When I open my eyes early the next morning, Rainui is sitting in the cockpit, still drinking, and having trouble holding himself upright. I can’t believe I’m in this nightmare. I have to get away, but I know he will stop me from taking the dinghy. I sneak out the forward hatch, planning to swim for shore to get help. At the bow, I hear the whiz of Kepi’s Jet Ski as she’s taking her friends out for a surf. I wave my arms wildly to hail her without making a sound. I’m relieved when she makes a sharp turn toward Swell. Grief is written across my face.
“Are you okay? What happened?” she says. I can hardly speak. My words are stuck in the shock and sadness that clogs my throat.
“Help me ,” is all I can manage to choke out. “I wanted to call you but he took my phone.”
Without hesitation, she whips the ski around toward the cockpit and calls to Rainui in French, “Hey! Yeah, you! You’re going to give back her phone right now. Then you either get on this ski and I’ll take you to shore, or I’m going to get my husband.”
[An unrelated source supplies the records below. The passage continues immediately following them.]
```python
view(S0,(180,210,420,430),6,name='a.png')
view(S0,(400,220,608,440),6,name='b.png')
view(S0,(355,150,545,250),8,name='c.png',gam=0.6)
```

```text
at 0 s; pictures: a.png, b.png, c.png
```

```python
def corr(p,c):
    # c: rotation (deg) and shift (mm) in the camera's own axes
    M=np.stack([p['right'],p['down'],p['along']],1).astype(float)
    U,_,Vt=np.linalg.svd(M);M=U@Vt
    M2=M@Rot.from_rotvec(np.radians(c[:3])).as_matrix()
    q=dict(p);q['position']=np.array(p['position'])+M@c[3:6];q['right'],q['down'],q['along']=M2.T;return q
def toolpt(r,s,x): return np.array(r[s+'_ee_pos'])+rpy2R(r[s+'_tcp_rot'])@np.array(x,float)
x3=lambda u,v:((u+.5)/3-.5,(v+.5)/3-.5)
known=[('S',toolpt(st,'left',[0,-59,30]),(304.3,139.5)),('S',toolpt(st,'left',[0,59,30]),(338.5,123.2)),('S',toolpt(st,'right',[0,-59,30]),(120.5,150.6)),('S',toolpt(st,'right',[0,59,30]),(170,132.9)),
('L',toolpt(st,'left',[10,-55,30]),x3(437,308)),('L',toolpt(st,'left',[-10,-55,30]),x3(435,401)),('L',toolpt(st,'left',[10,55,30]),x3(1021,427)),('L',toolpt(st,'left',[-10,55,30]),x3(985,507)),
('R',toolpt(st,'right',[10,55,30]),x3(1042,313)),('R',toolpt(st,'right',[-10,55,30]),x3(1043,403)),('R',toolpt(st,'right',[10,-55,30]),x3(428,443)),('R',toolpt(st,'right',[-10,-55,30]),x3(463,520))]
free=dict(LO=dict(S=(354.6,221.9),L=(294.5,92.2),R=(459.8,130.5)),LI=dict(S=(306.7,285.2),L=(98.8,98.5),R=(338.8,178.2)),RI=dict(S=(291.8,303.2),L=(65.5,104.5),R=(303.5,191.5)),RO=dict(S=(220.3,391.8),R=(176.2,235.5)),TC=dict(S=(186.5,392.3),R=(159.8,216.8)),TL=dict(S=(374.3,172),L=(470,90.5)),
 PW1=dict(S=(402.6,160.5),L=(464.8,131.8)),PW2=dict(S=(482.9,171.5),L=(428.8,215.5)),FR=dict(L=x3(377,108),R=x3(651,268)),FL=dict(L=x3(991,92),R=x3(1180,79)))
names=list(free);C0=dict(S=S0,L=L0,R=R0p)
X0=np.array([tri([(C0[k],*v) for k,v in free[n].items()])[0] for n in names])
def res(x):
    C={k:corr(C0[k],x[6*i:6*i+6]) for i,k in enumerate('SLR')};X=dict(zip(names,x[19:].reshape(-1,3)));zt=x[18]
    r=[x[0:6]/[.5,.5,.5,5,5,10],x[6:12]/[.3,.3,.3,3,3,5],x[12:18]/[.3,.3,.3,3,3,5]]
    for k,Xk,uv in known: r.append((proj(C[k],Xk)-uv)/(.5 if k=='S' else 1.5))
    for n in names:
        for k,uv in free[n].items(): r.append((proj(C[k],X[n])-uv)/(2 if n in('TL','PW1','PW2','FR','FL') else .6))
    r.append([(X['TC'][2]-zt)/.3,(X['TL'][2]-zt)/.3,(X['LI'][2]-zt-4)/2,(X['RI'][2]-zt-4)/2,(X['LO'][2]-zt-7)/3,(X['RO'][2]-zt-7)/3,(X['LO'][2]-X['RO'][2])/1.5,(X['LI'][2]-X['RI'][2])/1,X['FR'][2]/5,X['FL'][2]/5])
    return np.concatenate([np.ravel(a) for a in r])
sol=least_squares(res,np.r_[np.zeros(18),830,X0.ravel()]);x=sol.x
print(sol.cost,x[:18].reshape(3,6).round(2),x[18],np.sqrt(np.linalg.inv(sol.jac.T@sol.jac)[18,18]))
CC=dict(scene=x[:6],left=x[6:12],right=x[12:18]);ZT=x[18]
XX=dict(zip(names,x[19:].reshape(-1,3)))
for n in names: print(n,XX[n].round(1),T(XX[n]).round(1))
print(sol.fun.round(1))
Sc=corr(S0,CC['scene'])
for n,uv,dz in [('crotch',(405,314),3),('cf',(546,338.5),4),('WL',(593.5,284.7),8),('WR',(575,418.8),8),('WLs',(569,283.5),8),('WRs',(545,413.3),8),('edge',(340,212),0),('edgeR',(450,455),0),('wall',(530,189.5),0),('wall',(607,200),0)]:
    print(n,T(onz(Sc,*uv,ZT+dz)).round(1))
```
He turns to me to defend him and I look away. “Get your bag together,” she warns him. “You’re getting off this boat.”
Shattered
Alone among the reminders of the evening’s hideous events, I wonder how on earth love can express itself in such an awful way. Our romance is shattered into Plexiglass splinters on the cabin floor from the cupboard door he smashed.
Kepi saved me that day, but also in the days to come again and again from sinking into a pit of painful memories, crippling emotions, regret, and self-pity. She picks me up to go surf early each morning, then brings her adorable kids over to swim and jump off of Swell in the afternoon. And each night, she invites me to join her family for dinner.
Over the next three weeks, living on my poor damaged Swell, I show myself that I can still do everything on my own. My injuries still annoy me, but like I did before Rainui, I find a way to take care of every task. Some days I lift the water jugs with tears in my eyes; other days I lift them with a fierce love of feeling free again. Some days I see the machete he left behind and feel sad; other days it makes me look away.
I don’t want to go anywhere near him ever again, but there’s one problem. The charter company that owns the offending catamaran is based near Rainui’s parents’ home. I have to go there for them to assess and repair the damage to Swell. I try to figure out an alternative, but there’s no way around this. So with a ticket to fly to California in five days, Swell limps back to the rental base with her cracked hull and damaged rig. I figure I have just enough time to get her hauled, get the repairs going, and get the hell out of there.